Saturday, August 15, 2020

"Revolution begins from an act of falsification"

"the first concern of revolutionary movements on the left has been to capture the language, to change reality by changing the way we describe and therefore the way we perceive it.  Revolution begins from an act of falsification, exemplified equally in the French and the Russian Revolutions, as in the cultural revolutions of the contemporary campus."

"revolutions begin by encasing reality in Newspeak, and thereafter are haunted by the fear that reality will break out of its case and become visible as it truly is."

     Roger Scruton, Fools, frauds and firebrands:  thinkers of the New Left (London and New York:  Bloomsbury, 2015), 226, 228.  230:  "Behind [Perry] Anderson's polemic there advances a desperate attempt to save 'socialist truth' from the malicious encroachments of reality."  Cf. the "many a lapse into bourgeois truthfulness" of p. 229.

Wednesday, August 12, 2020

Was Christ the cause of his own Resurrection?
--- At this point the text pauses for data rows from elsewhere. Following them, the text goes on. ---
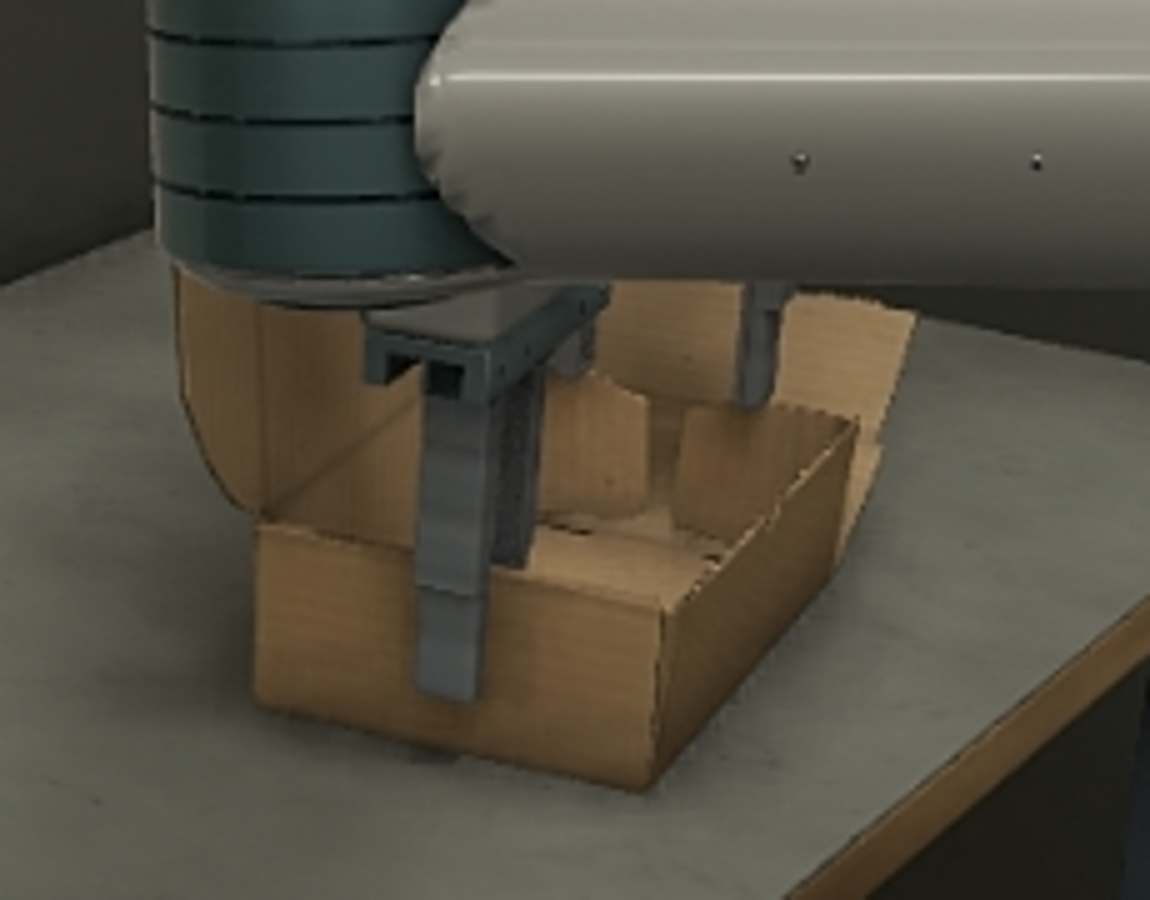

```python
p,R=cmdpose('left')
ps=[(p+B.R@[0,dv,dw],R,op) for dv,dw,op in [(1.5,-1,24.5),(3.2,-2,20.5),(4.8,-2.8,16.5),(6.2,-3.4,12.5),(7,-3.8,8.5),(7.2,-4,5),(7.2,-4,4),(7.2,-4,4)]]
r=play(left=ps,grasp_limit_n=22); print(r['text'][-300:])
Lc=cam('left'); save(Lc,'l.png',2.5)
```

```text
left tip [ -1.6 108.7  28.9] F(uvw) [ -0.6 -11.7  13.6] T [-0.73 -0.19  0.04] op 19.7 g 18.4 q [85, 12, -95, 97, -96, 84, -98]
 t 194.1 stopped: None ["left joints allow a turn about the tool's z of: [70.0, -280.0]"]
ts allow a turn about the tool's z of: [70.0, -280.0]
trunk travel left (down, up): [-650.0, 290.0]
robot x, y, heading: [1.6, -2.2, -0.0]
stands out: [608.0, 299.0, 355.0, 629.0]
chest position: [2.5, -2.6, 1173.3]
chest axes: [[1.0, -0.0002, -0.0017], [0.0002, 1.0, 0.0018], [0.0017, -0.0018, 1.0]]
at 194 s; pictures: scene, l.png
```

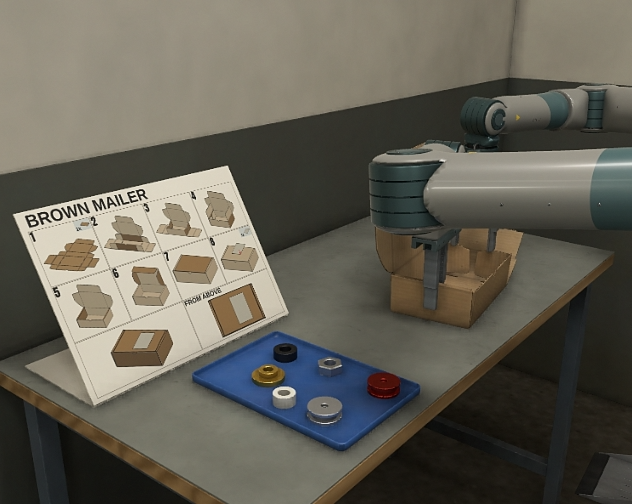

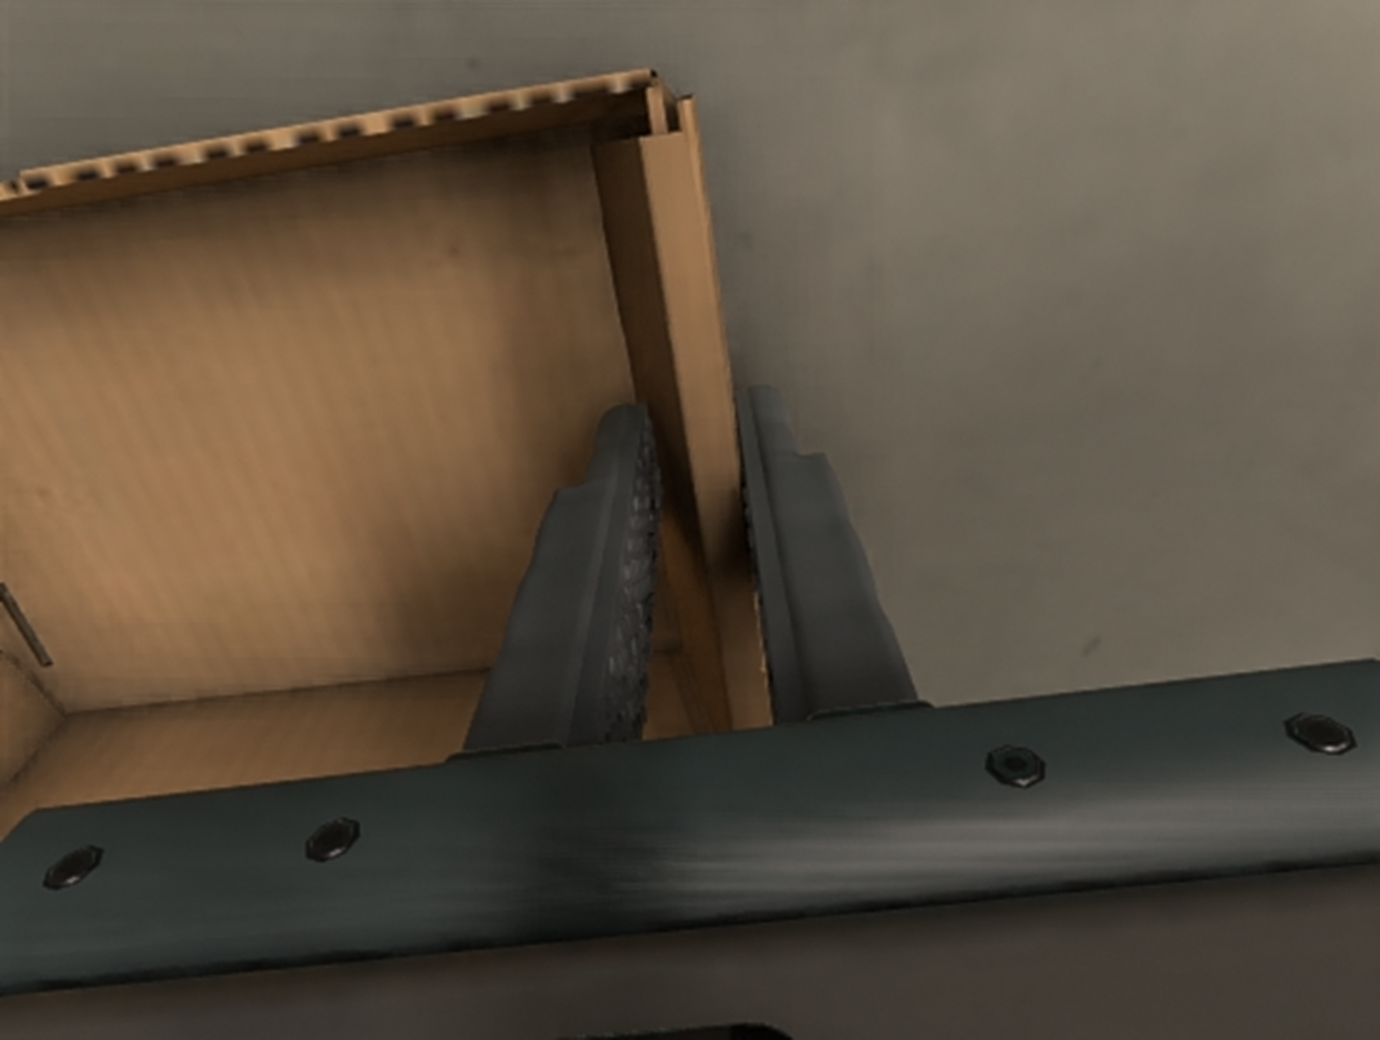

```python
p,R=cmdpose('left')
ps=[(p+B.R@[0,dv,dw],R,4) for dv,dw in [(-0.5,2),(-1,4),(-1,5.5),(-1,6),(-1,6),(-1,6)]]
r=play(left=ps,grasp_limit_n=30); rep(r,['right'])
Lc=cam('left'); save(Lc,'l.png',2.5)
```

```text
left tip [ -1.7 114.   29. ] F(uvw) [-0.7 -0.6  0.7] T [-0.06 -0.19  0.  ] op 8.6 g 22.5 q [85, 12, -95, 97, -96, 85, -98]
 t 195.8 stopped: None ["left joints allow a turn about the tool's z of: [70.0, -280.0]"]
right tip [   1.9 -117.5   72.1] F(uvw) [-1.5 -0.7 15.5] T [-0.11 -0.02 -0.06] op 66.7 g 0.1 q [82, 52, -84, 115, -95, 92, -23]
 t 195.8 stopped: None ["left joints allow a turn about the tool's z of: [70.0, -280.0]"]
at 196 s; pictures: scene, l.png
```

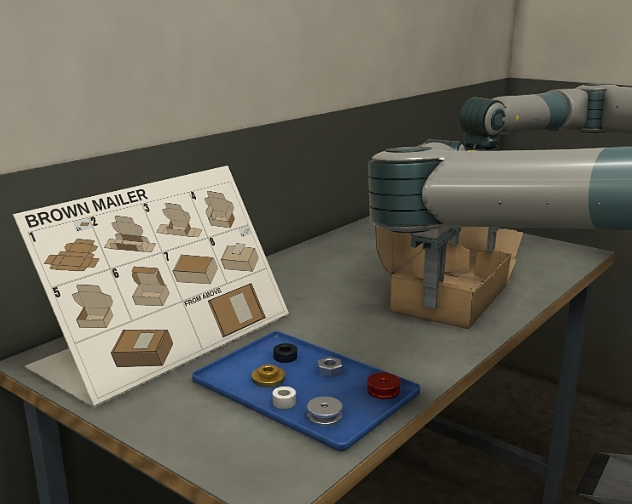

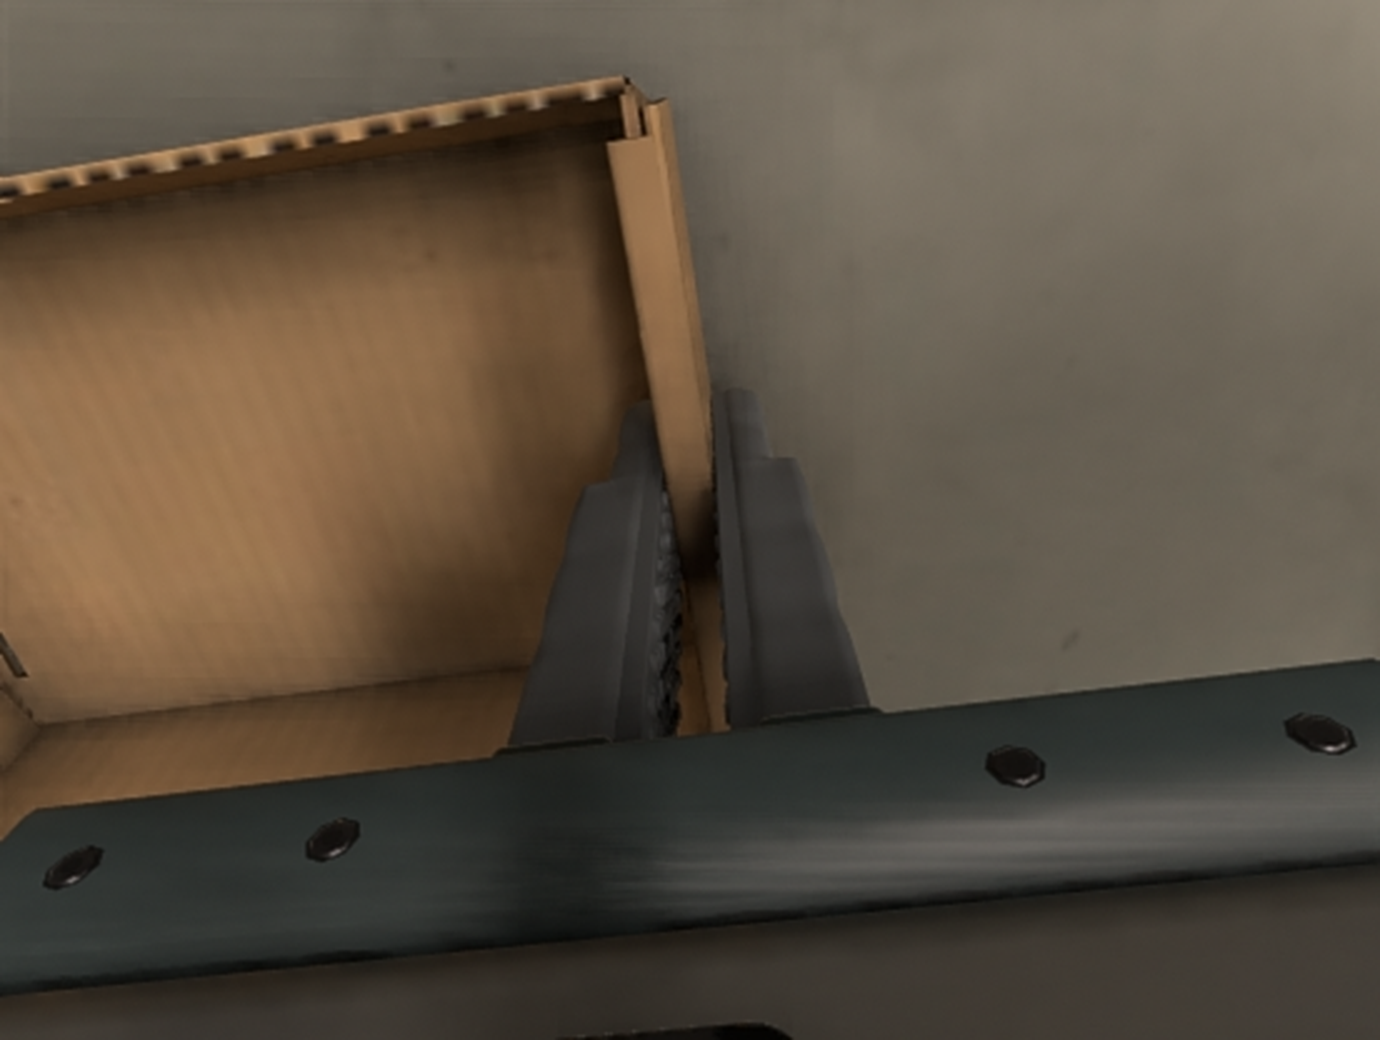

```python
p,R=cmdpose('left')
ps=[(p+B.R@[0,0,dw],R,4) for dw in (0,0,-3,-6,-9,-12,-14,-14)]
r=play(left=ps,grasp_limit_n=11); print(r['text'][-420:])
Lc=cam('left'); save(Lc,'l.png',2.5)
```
"in consequence of death[, which is the separation of soul from body and body from soul,] Christ's Godhead was not separated [(separata)] from His soul, nor from His flesh [(carne)]. Consequently, both the soul and the flesh of the dead Christ can be considered . . . in respect [(ratione)] of His Godhead. . . .  Therefore, according to the virtue of the Godhead united to it [(unitae divinitatis)], the body [(corpus)] took back again [(resumpsit)] the soul which it had laid aside [(deposuerat)], and the soul took back again the body which it had abandoned [(dimiserat): and thus Christ rose by His own power]."

     St. Thomas Aquinas, ST III.53.4.Resp., trans. FEDP.  Latin from Corpus Thomisticum, which follows the Leonine edition in considering "and thus Christ rose by His own power [(Et sie Christus propria virtute resurexit)]," present in PI, a later insertion.
     For the works of the Trinity ad extra are, of course, the works of the Word, the "one and the same Son, our Lord Jesus Christ" of the Chalcedonian Creed, who is the sovereign hypostasis of the two natures.
     Cf. this one.
     resumpsit is iterum sumendi in the Vulgate of Jn 10:18.

Monday, August 10, 2020

Sin as both aversio and conversio

"Punishment is proportionate to sin. Now sin comprises two things. First, there is the turning away from the immutable good [(aversio ab incommutabili bono)], which is infinite, wherefore, in this respect, sin is infinite. Secondly, there is the inordinate turning to mutable good [(inordinata conversio ad commutabile bonum)]. In this respect sin is finite, both because the mutable good itself is finite, and because the movement of turning towards it [(conversio)] is finite, since the acts of a creature cannot be infinite. Accordingly, in so far as sin consists in turning away from something [(Ex parte .  . . aversionis)], its corresponding punishment is the 'pain of loss [(poena damni)],' which also is infinite, because it is the loss of the infinite good, i.e. God. But in so far as sin turns inordinately to something [(Ex parte inordinatae conversionis)], its corresponding punishment is the 'pain of sense [(poena sensus)],' which is also finite."

     St. Thomas Aquinas, ST I-II.87.4.Resp., trans. FEDP.

May my enemies get everything this world has to offer. But give me the beatific vision.

Arise, O Lord! confront them, overthrow them!
    Deliver my life from the wicked by thy sword,
from men by thy hand, O Lord,
    from men whose portion in life is of the world.
May their belly be filled with what thou hast stored up for them;
    may their children have more than enough;
    may they leave something over to their babes.

As for me, I shall behold thy face in righteousness;
    when I awake, I shall be satisfied with beholding thy form.

     Ps 17:13-15 RSV.  מִֽמְתִים מֵחֶלֶד חֶלְקָם בַּֽחַיִּים:  from men of [the] duration (of life)/aeon/world their portion in th[is] life.  מֵ is taken here as partitive (BDB 3 (p. 580, col. 2)).